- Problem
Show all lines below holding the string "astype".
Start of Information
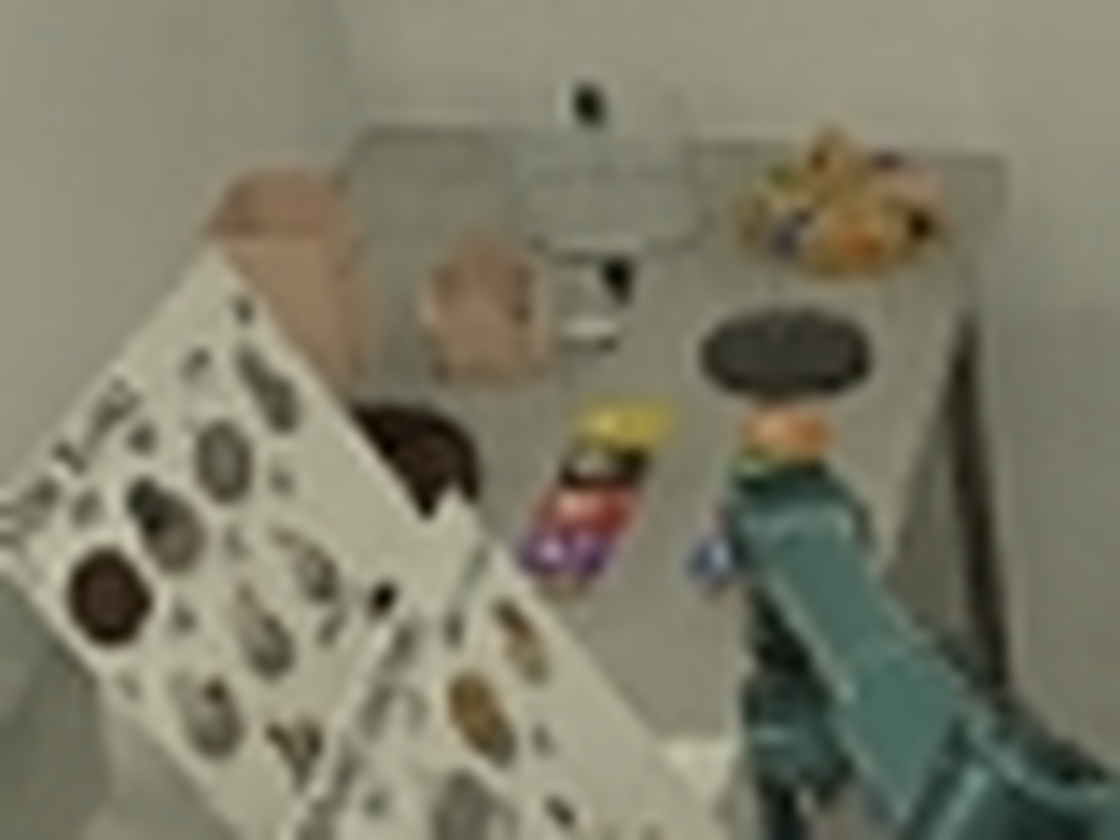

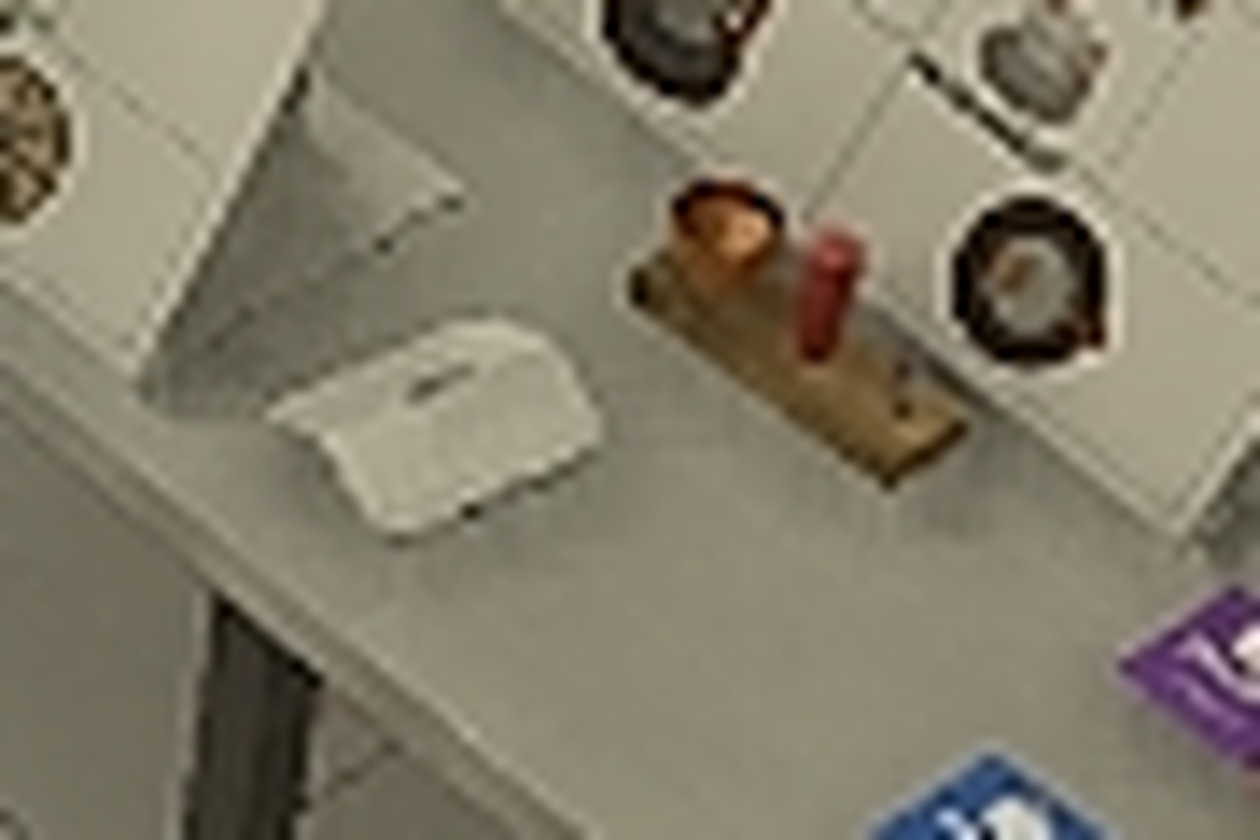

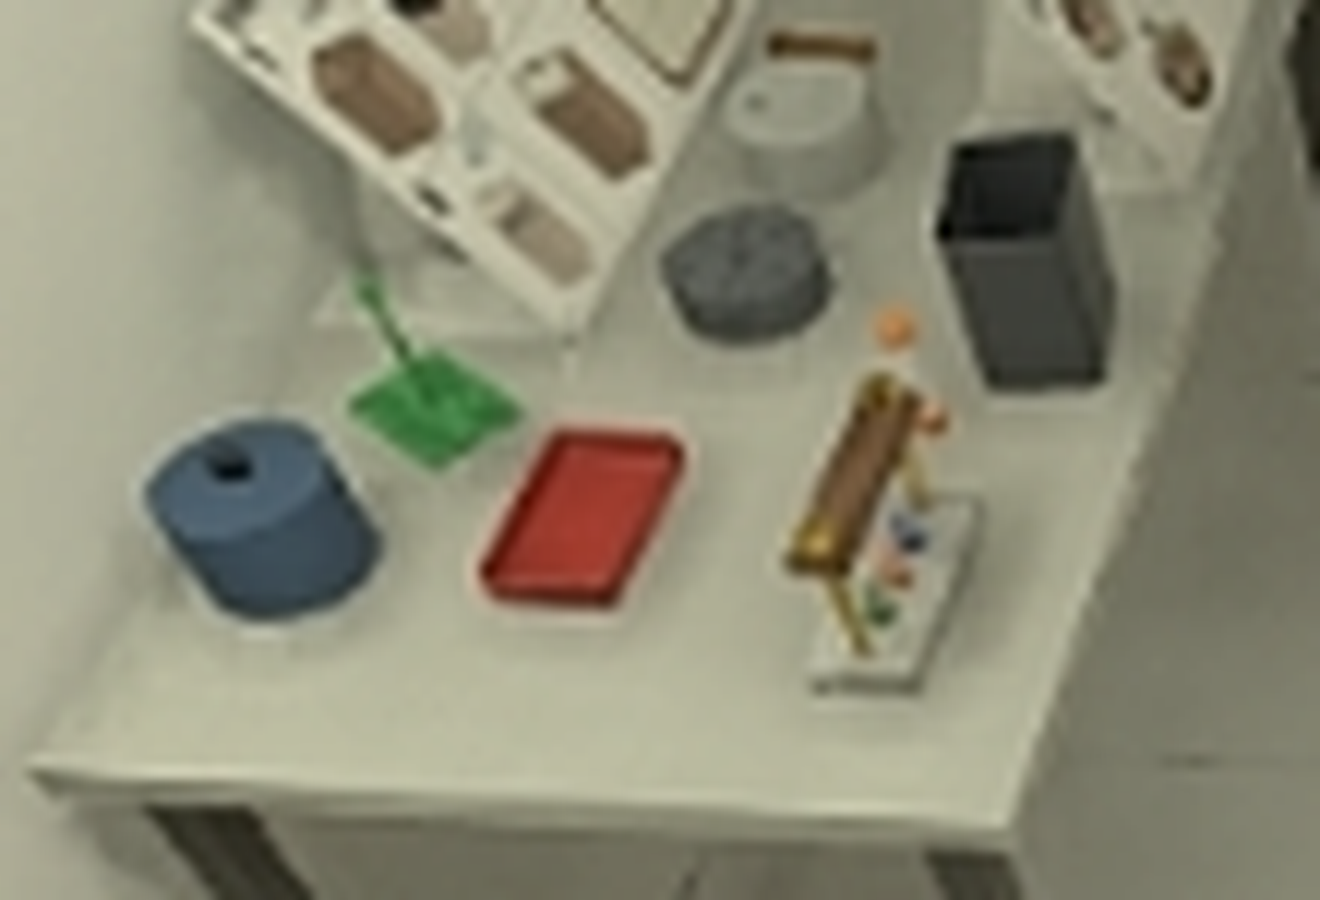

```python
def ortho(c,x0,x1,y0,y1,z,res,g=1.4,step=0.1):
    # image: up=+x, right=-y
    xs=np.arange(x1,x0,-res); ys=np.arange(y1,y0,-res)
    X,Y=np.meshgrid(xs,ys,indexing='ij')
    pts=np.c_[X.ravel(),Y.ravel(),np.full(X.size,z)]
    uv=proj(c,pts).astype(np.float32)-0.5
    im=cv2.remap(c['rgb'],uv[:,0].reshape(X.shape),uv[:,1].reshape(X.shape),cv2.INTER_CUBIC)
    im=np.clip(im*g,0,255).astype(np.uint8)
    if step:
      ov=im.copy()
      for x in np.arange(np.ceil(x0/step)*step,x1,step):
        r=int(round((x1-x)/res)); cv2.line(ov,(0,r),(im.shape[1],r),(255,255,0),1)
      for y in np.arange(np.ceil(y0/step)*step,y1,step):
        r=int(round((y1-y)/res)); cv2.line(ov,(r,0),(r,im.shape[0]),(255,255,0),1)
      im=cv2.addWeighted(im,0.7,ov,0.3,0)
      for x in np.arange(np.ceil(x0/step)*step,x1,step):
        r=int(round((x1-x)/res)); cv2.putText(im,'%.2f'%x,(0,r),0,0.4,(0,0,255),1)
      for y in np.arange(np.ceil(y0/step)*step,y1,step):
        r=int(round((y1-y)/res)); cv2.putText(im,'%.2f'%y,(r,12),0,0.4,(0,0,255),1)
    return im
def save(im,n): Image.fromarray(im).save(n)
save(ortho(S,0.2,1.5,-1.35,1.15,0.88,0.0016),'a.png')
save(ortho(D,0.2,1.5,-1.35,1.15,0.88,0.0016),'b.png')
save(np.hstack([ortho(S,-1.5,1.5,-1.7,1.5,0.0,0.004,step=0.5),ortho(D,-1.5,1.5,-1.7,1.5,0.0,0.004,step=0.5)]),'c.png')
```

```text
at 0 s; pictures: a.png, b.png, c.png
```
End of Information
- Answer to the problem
    uv=proj(c,pts).astype(np.float32)-0.5
    im=np.clip(im*g,0,255).astype(np.uint8)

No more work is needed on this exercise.